§3 · the coordinate channel
Gamma alone is degenerate: the A4 contact phase is the writable, RNA-targeted channel
γ alone is degenerate. The A4 helical contact phase is about 98% independent of γ (γ tracks GC at R² = 69%, but the contact face only 2%), and real pairs share γ yet differ in contact. RNA is coordinate-targeting: at fixed γ, contact-competence decides whether a fixed drive flips the switch. [V].
Across 12 carriers, γ explains 69% of GC but only 2% of the contact face. A worked pair differs by Δγ = 0.003 yet one coordinate is contact-competent and the other is not — same ruler, different reachability.
Two readings of one locus, only loosely correlated
γ is a thermodynamic average; the A4 coordinate is a structural arrangement. They share some information through GC content, but the part that decides contact — the 3D helical face relative to the anchor — is almost entirely outside γ.

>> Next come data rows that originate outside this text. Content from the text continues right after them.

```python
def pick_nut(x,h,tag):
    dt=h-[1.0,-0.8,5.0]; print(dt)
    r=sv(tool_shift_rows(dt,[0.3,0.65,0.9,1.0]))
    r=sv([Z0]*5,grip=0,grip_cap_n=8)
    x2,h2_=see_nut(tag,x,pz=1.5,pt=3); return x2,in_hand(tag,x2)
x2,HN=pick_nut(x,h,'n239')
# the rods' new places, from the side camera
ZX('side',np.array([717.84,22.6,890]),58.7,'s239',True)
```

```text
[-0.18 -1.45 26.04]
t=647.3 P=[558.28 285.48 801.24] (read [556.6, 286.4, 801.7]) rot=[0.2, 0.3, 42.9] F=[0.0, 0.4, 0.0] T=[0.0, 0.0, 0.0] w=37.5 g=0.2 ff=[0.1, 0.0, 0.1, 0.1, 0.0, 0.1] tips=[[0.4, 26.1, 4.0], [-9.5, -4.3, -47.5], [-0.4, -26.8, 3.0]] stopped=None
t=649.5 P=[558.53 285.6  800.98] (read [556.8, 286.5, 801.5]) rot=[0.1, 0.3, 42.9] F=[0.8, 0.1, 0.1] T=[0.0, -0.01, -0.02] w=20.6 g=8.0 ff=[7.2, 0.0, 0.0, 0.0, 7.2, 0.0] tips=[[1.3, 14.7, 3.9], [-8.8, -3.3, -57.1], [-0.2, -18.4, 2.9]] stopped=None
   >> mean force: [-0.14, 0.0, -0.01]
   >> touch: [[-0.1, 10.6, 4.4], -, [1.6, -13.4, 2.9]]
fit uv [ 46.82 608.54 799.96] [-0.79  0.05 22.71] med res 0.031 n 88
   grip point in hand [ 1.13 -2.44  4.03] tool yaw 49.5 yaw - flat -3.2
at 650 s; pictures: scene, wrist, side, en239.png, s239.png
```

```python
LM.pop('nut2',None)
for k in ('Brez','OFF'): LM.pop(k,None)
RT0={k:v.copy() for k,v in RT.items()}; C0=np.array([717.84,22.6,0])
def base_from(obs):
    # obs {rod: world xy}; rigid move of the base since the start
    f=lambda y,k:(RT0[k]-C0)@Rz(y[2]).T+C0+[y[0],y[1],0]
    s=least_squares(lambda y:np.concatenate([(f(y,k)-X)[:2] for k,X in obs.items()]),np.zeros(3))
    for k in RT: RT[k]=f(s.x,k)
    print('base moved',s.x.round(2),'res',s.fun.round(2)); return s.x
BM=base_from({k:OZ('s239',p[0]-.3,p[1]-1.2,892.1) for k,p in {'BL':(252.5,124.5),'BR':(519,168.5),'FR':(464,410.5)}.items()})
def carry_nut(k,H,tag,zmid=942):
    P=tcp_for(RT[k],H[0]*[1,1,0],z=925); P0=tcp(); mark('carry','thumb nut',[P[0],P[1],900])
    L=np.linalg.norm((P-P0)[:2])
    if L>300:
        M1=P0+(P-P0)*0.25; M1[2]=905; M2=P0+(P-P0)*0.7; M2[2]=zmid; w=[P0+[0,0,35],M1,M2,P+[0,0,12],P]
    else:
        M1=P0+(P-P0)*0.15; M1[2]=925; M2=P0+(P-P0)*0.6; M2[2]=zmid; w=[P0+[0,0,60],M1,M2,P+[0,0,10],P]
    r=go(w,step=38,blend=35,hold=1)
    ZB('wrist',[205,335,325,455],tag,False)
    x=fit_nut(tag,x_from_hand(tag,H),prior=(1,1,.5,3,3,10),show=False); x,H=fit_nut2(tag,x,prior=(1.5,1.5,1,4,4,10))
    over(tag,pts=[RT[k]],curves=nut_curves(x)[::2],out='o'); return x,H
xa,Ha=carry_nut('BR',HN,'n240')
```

| read | corr. with γ | R² |
|---|---|---|
| γ vs GC content | 0.829 | 69% |
| γ vs CpG O/E | 0.421 | 18% |
| γ vs helical contact face | 0.155 | 2% |
The degeneracy is concrete, not abstract
A real same-γ pair makes the point: with Δγ = 0.003, one member sits at helical face 0.062 and is contact-competent while the other sits at face 0.312 and is not. γ cannot tell them apart; A4 can.
RNA targets a coordinate, not a γ
At one shared γ = 1.3981 (spinodal 0.6363), the same payload 0.5408 flips the contact-competent coordinate (loop-assist 0.1909) ON, yet leaves the non-contact coordinate at the same γ OFF. Contact-competence — not γ — gates reachability.
The environment writes A4; inheritance is of a configuration
γ is sequence-fixed parent→child; the contact state is what toggles ON then OFF, so A4 is the writable channel. At a deep coordinate (γ = 1.5434) a held contact configuration survives one erasure with probability 0.7742 — the inherited object is an A4 coordinate-state, not a rewritten ruler.